At the start, this book goes the way of many popular YA books-a girl enters some sort of ceremony to adulthood and discovers she is not who she thinks she is. Boy howdy, this book took a brutal and unique turn. Enter the deathshrieks. Enter golden blood and gilded death and an army of girls. THE GILDED ONES does not let you take a breath. it assaults you in the face with fascinating writing and unbelievably story-telling. I am kicking myself for waiting so long to read this, but also happy that I am ending 2020 (almost) with such a book.

Deka enters her purity test for excitement. She will finally be recognized as part of society. But when monstrous creatures called death shrieks attack her people, she discovers that her blood does not run red, but gold. Now considered a demon, she's subjected to violent beatings, dismemberment, beheading, etc (most are off-page, but if you're easily triggered, you may want to skip chapter three and some of four.) in order to find her "true death".  Finally, a woman she dubs White Hands comes and takes her away, promising life at the capital training with others like her. There, she meets Britta whom she befriends right away, and together they learn how to fight alongsde the other "alaki". But Deka's past creeps up on her, and she soon learns that being a GIlded One means something else entirely. 

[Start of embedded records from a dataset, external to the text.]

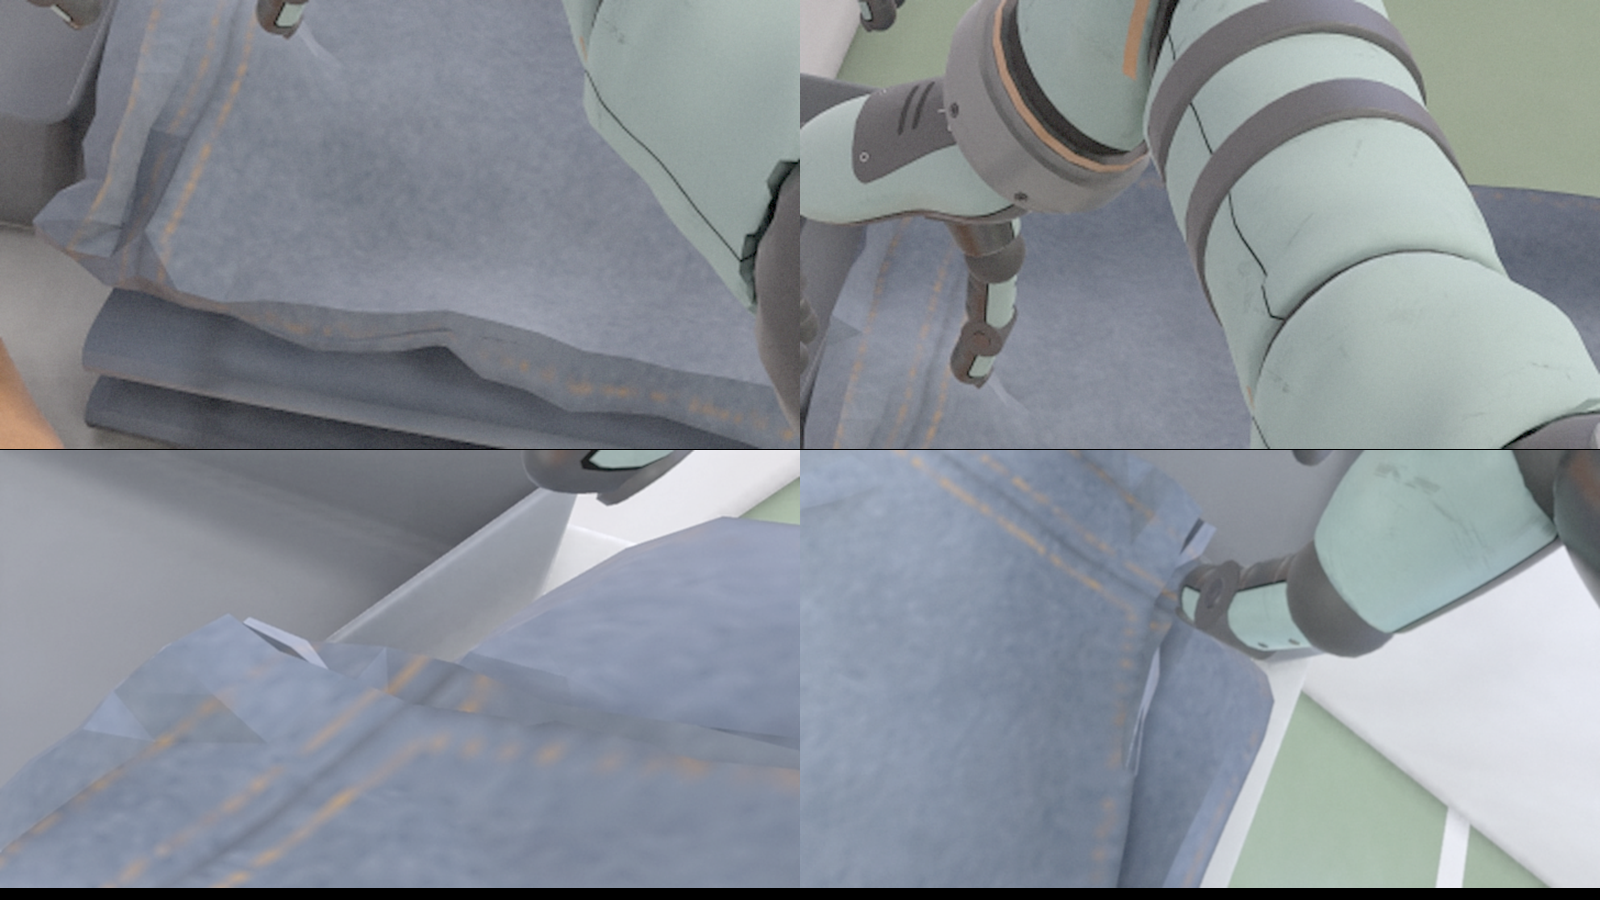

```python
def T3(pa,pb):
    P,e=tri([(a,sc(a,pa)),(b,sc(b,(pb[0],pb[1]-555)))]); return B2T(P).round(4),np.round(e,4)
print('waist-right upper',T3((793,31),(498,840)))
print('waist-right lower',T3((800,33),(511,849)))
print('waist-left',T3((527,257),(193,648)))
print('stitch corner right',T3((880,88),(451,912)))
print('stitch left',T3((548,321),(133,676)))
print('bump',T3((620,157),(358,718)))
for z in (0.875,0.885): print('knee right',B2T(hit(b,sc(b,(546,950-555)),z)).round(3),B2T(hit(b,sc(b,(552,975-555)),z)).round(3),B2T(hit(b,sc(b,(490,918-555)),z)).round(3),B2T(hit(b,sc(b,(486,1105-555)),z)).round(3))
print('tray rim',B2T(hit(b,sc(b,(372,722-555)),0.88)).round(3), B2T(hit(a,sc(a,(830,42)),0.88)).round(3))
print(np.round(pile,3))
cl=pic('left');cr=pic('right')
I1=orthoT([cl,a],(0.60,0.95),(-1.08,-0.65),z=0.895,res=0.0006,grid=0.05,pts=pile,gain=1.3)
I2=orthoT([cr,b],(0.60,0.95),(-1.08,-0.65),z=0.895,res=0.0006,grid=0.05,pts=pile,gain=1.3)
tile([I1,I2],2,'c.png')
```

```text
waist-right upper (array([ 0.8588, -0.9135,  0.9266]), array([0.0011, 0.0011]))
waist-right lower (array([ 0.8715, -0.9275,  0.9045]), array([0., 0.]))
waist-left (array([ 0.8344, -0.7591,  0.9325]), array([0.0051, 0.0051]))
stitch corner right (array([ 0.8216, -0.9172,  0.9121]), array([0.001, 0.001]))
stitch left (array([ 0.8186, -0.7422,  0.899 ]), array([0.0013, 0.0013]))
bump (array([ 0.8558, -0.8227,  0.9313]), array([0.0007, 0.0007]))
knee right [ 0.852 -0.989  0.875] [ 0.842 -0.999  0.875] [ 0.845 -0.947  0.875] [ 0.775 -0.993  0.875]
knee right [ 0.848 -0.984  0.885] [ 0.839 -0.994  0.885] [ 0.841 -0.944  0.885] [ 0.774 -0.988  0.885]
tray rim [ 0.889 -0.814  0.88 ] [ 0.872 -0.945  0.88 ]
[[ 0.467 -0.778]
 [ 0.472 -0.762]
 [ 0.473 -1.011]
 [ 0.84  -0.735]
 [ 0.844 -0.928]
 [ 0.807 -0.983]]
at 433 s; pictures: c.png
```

First off, this book has some violent imagary that should come with a content warning. I did not have a problem with it, but others might so here's your warning. I think NetGalley actually updated the synpopsis with a trigger warning. for violence and mentions of sexual abuse. I think that's the reason for most of the lower ratings I'm seeing, and maybe a reason for my higher rating. 

I believe this book took a huge risk with the content it contained, and I for one am here for it. Deka's world is not cupcakes and rainbows. It's cruel, and brutal (I'm using that word a lot, I know. It's the only word that comes to mind), and she must claw her way out of it if she wants to protect her sisters. 

The author's goal in writing THE GILDED ONES was to examine the patriachry and how girls cannot thrive under it. The book covered a ton of themes, but it wasn't overwhelming or preachy. One theme that always gets me into a book is the bond of sisterhood. It's refreshing to see a group of girls rising each other up instead of breaking each other down. 

Minor issues which did not affect my rating: The romance was meh, and I think the story could have done without it. And the ending felt rushed. I get the word count deal and having it end at the right place to set itself up for a sequel, but I felt like I needed more. I mean, I'll get more with the second and third book so here's hoping the story keeps up momentum. 

Overall, this was a solid debut, and I think it's going to throw me into a book hangover. It was that good, you guys. I can't wait for you all to get a chance to read it next year.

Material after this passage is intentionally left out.